FORE:At a concert in Milan she made the acquaintance of the Countess Bistri, a beautiful Pole, who was also going to Vienna with her husband. They arranged to travel together, and this was the beginning of a long and intimate friendship.One evening, during his coucher, the conversation turning upon difficulties in the financial situation owing to the refusal of the parliaments of the different provinces to enregister certain taxes, a man highly placed in the Kings household remarked

FORE:After the death of her eldest boy, the sight of this picture so affected the Queen that she had it removed, taking care to explain to Mme. Le Brun that this was done only because she could not bear to see it, as it so vividly recalled the child whose loss was at that time such a terrible grief to her.

FORE:Mesdames de France were in many respects excellent women: religious, charitable to the poor, strict in their duties. The three elder ones had stayed by their father in his fatal illness, by which Adla?de and Sophie had caught the small-pox. Louise was a saintly person; and all of them were devoted to their family and friends. But they were narrow-minded, obstinate, and prejudiced to an extraordinary degree, and they allowed their hatred of the house of Austria to include their niece, the young Queen; their unjust animosity against whom was the cause of incalculable mischief.

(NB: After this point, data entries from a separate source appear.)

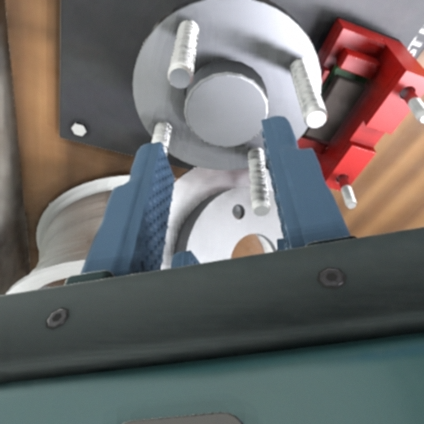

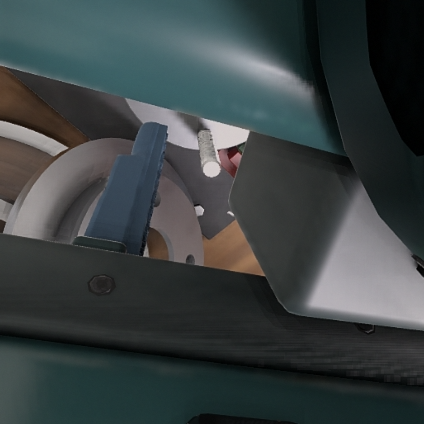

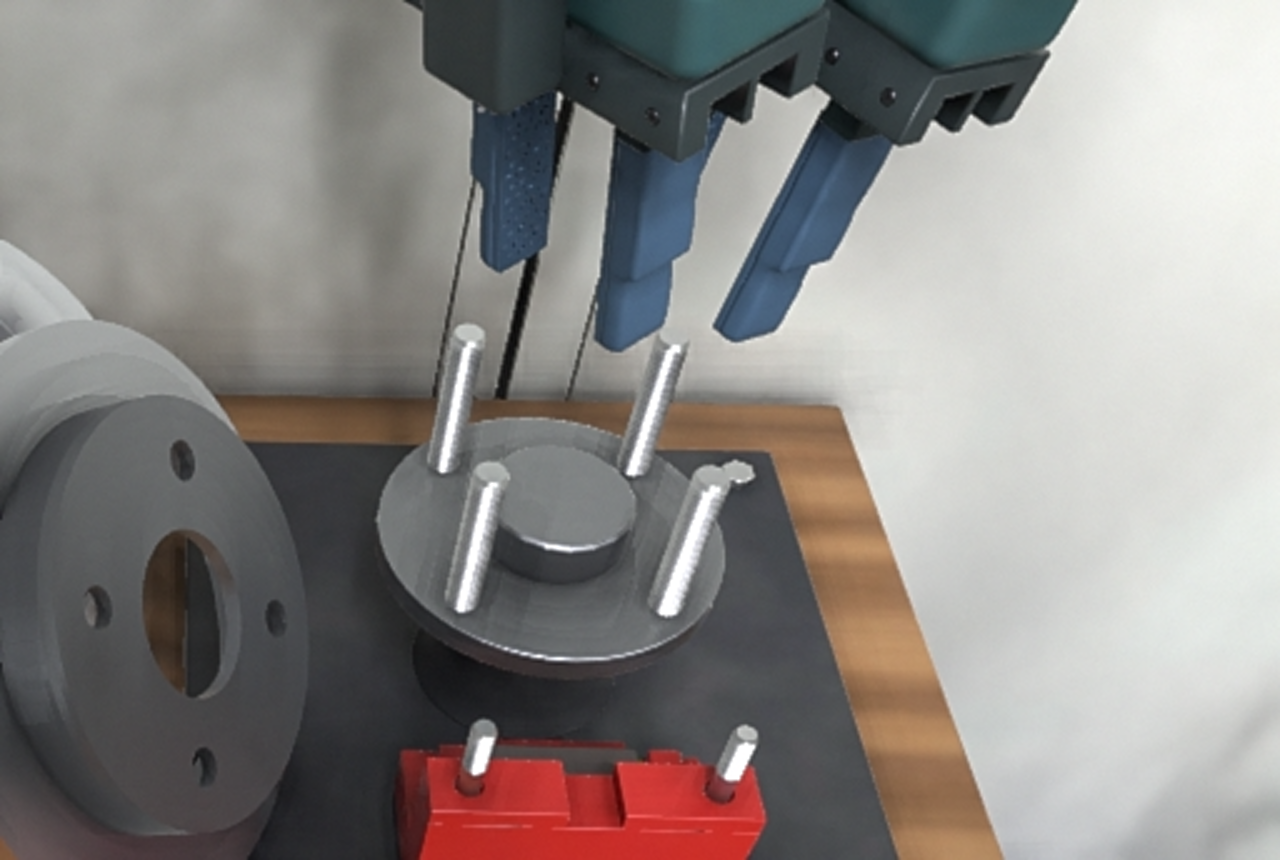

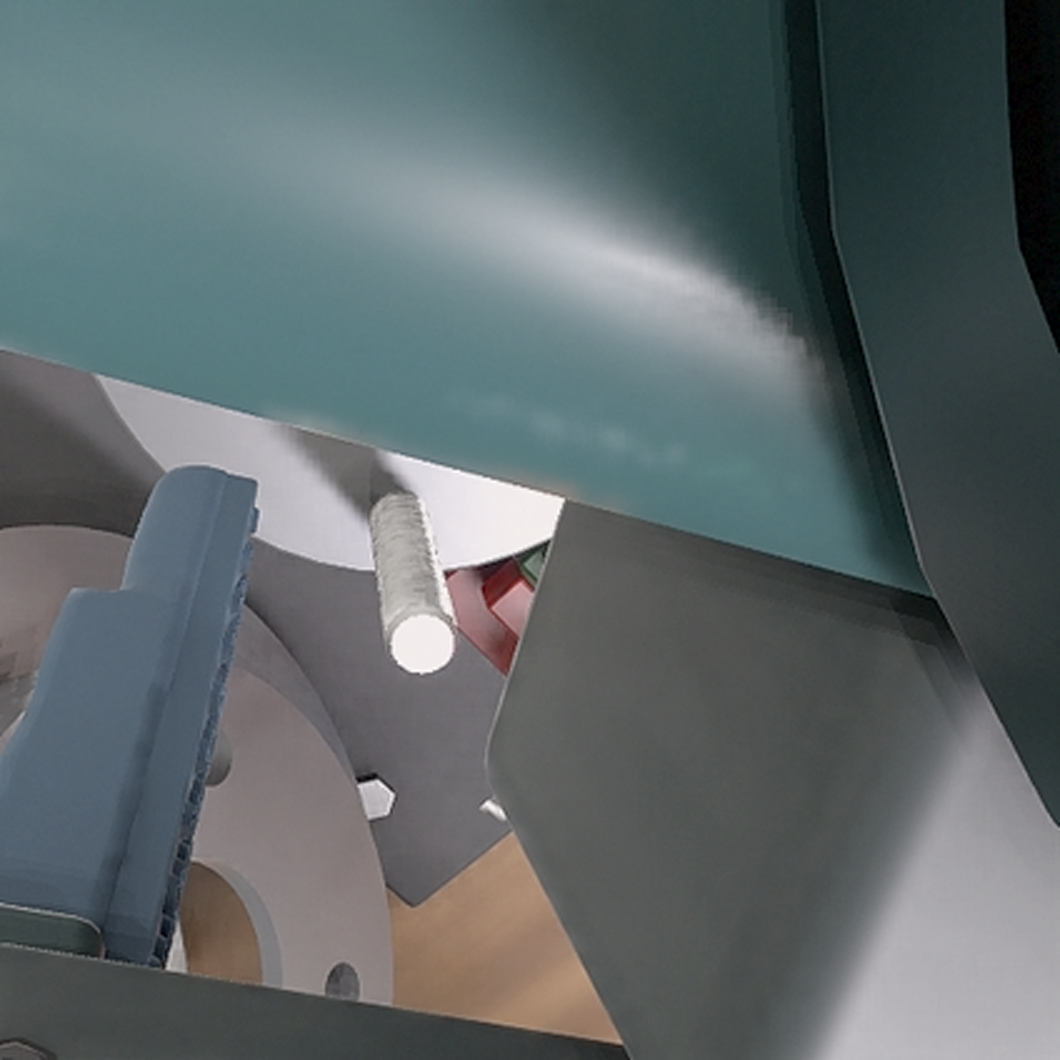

FORE:Lisette frequented chiefly the society of the Spanish Ambassadress, with whom she went to the Opera at the far-famed Fenice, and finally left Venice and went by Padova, Vicenza, and Verona to Turin, where she had letters of introduction from Mesdames to the Queen, whose portrait they wished her to paint for them.

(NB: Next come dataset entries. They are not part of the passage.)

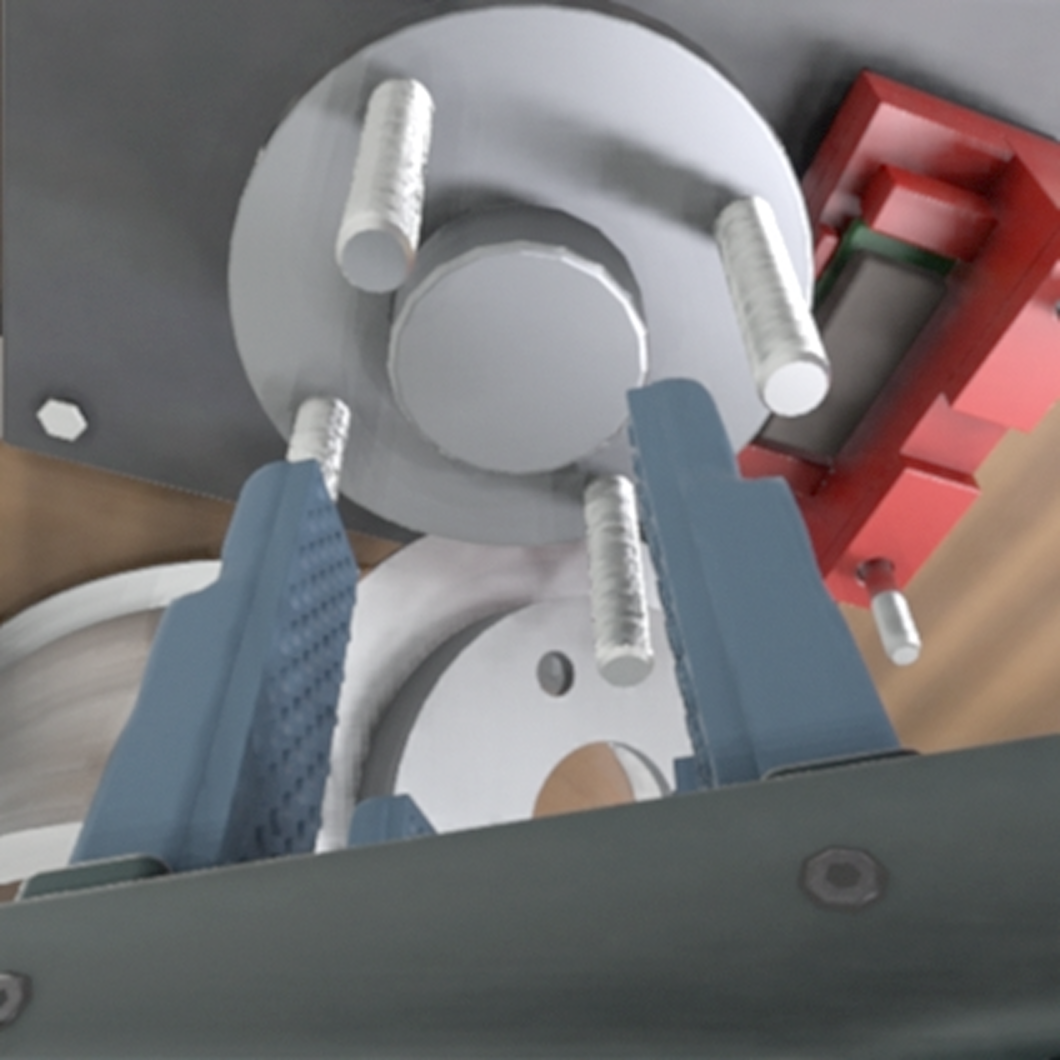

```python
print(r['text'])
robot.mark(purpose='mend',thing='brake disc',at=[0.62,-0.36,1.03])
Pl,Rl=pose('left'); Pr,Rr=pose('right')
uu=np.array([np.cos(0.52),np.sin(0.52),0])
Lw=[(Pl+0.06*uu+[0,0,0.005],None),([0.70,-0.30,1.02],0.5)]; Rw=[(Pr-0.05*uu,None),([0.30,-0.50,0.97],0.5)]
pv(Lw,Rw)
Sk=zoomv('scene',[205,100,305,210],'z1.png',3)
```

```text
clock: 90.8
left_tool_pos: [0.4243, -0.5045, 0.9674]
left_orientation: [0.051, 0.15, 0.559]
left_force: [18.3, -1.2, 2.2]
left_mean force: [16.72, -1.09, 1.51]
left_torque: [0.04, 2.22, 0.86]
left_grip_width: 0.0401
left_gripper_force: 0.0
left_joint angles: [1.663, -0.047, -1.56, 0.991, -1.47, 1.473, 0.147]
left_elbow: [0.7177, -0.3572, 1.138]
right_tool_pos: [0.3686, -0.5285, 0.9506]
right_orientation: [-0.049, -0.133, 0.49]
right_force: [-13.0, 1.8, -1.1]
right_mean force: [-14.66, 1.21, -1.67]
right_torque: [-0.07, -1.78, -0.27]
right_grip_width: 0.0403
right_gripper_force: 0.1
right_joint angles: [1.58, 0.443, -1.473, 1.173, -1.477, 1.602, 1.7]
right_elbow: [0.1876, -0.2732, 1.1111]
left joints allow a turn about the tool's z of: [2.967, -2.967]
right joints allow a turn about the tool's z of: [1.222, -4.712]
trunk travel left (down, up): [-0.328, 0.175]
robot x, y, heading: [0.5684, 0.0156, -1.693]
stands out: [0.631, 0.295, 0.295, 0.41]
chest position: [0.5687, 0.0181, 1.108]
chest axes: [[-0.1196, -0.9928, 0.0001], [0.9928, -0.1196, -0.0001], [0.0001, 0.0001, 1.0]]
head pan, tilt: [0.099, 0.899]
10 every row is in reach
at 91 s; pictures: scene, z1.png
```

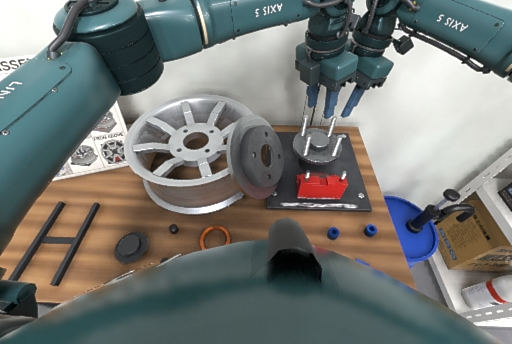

FORE:Therefore he encouraged and promoted the marriages of his officers with the penniless daughters of the old families; therefore he sent the only sister who was young enough to the school of Mme. Campan, formerly femme de chambre to Marie Antoinette, and gave that clever, astute woman his support and approbation.

FORE:Mesdames de France were in many respects excellent women: religious, charitable to the poor, strict in their duties. The three elder ones had stayed by their father in his fatal illness, by which Adla?de and Sophie had caught the small-pox. Louise was a saintly person; and all of them were devoted to their family and friends. But they were narrow-minded, obstinate, and prejudiced to an extraordinary degree, and they allowed their hatred of the house of Austria to include their niece, the young Queen; their unjust animosity against whom was the cause of incalculable mischief.